Встала, растерла руки. Фыркнула, пытаясь выбросить из головы странный сон и незнакомца. И с чего мне вообще снится тот, кого я в жизни не видела? Вот почему в мои сновидения не приходит Гудрет? Добрый, улыбающийся Гудрет, пахнущий булочками! Так нет же, ни разу не приснился! Зато стоит сомкнуть глаза — и рядом не пойми кто! Да еще и руки тянет, негодяй!

Чихнув снова, я побрела к выходу, чтобы справить нужду, а также забрать мешок с едой. Покосилась, пробираясь мимо, на хёгга. Чудовище лежало в той же позе, но пока дышало. С трудом, но дышало.

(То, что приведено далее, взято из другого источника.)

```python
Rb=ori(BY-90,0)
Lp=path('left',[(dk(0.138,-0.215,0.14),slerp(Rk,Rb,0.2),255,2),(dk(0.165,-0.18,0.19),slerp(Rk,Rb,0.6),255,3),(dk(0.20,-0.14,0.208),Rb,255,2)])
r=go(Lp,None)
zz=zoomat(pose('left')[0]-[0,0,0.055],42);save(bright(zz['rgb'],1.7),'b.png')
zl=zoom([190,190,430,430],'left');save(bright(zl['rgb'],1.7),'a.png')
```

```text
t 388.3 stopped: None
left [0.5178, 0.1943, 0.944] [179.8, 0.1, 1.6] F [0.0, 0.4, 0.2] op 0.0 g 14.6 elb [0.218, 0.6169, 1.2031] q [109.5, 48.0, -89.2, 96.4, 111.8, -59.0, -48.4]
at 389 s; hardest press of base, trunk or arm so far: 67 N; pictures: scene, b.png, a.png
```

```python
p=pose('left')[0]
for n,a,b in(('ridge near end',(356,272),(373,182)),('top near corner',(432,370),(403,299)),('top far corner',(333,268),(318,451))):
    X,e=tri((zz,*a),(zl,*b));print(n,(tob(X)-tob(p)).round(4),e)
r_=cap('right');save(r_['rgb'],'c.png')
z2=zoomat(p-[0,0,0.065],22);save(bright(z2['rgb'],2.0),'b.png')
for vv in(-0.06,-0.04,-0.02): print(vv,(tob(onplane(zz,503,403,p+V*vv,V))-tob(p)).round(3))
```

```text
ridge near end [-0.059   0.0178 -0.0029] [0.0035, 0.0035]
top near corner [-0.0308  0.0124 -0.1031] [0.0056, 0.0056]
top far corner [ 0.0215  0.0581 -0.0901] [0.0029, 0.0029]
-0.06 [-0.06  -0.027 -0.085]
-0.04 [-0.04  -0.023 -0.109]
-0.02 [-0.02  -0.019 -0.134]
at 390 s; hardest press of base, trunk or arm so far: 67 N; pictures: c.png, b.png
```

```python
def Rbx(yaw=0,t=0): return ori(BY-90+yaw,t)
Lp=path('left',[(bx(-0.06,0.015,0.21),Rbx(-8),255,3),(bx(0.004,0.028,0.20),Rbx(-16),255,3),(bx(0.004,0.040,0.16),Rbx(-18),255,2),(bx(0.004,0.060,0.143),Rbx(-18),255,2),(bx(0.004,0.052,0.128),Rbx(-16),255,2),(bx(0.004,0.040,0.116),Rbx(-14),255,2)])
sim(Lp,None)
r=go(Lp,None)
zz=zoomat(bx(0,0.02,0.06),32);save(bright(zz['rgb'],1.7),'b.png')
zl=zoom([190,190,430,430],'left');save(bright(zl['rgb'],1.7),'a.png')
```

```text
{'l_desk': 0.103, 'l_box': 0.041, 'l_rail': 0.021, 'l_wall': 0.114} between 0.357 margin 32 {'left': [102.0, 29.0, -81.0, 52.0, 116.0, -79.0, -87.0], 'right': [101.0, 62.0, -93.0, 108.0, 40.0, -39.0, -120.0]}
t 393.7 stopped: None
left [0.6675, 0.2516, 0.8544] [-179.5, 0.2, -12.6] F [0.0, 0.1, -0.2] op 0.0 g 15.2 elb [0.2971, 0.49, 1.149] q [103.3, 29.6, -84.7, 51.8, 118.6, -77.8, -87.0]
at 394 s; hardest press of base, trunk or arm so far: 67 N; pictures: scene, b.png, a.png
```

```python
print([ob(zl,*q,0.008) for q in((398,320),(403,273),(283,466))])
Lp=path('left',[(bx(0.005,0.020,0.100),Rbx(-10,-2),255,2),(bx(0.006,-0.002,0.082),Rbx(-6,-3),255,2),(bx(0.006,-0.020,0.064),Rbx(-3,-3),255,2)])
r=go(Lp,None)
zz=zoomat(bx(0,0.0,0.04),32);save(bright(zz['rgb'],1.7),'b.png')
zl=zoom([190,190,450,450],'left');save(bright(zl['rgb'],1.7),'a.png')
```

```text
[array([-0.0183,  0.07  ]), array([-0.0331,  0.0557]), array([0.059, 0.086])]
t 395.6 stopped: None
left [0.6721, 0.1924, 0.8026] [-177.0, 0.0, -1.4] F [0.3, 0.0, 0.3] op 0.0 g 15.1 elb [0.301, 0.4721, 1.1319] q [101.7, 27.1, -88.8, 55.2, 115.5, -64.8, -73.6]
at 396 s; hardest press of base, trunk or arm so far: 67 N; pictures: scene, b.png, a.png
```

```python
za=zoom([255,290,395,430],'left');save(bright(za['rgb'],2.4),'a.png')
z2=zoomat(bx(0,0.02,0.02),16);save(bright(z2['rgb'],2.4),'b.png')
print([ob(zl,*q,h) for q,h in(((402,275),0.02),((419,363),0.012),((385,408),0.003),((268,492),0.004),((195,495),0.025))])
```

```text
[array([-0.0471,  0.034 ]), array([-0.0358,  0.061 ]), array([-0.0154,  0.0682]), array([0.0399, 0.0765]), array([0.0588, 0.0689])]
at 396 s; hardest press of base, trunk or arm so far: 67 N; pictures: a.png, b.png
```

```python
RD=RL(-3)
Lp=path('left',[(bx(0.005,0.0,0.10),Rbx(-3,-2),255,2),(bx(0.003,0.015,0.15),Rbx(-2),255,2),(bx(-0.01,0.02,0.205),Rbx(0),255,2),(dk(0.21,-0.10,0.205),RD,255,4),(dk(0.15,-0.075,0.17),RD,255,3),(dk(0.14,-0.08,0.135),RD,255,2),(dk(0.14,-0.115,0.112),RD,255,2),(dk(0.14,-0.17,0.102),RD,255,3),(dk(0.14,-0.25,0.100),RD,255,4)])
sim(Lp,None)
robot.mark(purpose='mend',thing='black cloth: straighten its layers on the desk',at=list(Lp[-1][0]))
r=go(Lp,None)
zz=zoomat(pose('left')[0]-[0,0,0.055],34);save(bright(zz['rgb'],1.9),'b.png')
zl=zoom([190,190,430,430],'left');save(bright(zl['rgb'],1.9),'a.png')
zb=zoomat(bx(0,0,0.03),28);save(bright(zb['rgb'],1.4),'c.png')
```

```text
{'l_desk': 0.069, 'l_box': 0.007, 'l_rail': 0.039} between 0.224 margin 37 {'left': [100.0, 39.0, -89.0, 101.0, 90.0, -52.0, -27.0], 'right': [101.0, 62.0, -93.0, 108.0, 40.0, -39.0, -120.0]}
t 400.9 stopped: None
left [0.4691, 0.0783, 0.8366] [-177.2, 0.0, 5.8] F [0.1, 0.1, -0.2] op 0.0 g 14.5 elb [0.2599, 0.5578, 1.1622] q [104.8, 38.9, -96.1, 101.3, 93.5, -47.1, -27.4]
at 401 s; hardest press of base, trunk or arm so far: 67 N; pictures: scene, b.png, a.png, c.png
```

Выбравшись на заснеженную площадку, я сделал глубокий вдох. И замерла, пораженная открывшейся картиной. За ночь на утес навалило столько снега, что я провалилась по колено. Казалось, зима не подходит к концу, а в самом разгаре. Огромное красное солнце медленно выползало из-за гор, разукрашивая мир в розовый, оранжевый, золотой и багряный цвета. Вода лежала тихая и почти неподвижная, скалы укутались прозрачной сизой дымкой, словно нареченные — пологом. А воздух — вкусный, холодный, чуть сдобренный ноткой соли и хвои — хотелось пить огромными глотками, впитывая в себя и это тяжелое северное море, и полосатое небо, и присыпанные снегом камни. Глотать хотелось торопливо, одергивая себя, чтобы растянуть удовольствие, как бывает с самым вкусным, самым сладким вином. И ощущать, как кружится голова, а тело наполняется необъяснимой радостной легкостью…

Фьорды… Пугающие и притягательные фьорды…

Потянувшись всем телом и прочувствовав каждую мышцу, я попрыгала на утесе, согреваясь. И заставила себя снять меховой плащ. Расстелила его на снегу, хорошенько выбила, пытаясь избавиться от черной угольной пыли. Потом растерла снегом лицо и руки, рыча по-звериному от колючих льдинок. К сожалению, краска, которую мне нанесли перед наречением, оказалась особо стойкой, размазать я ее сумела, а вот стереть полностью — нет. На пальцах каждый раз оставался липкий смоляной след. Жутко хотелось искупаться, но, увы, пока об этом можно было лишь мечтать. В голове возникла лавандовая ванная комната из моего дома, белоснежные пушистые полотенца, стеклянная полочка, уставленная розовыми ароматными баночками… Но поморщившись, я выкинула этот образ из головы. Какой смысл себя изводить? Дом остался в другом мире, за непроходимой пеленой Тумана. И я больше никогда туда не вернусь. Сожаление и страх кольнули сердце. Решение сбежать было непростым, но сделанного не вернешь.

Теперь я здесь, на фьордах.

Посмотрела на темный лаз в пещеру. И фыркнула. Пленница, заключенная в пещере с чудовищем!

Ничего, я что-нибудь придумаю и выберусь отсюда! Обязательно!

Расплела грязные, черные от сажи и грязи волосы, морщась, расчесала их пальцами. Туго заплела пряди, стараясь не думать о том, что у меня сейчас на голове. И что занимательного мог увидеть незнакомец из сна в таком чучеле, присыпанном золой? Впрочем, он ведь лишь плод моего воображения и расшалившихся желаний!

Поприседав и помахав руками и ногами, чтобы согреться, я снова завернулась в мех, а потом вытащила мешок с продовольствием. Сыр от холода задубел, а лепешка засохла. Но я старательно пережевала и то, и другое, зажевала иголками с ели и почистила зубы все тем же снегом.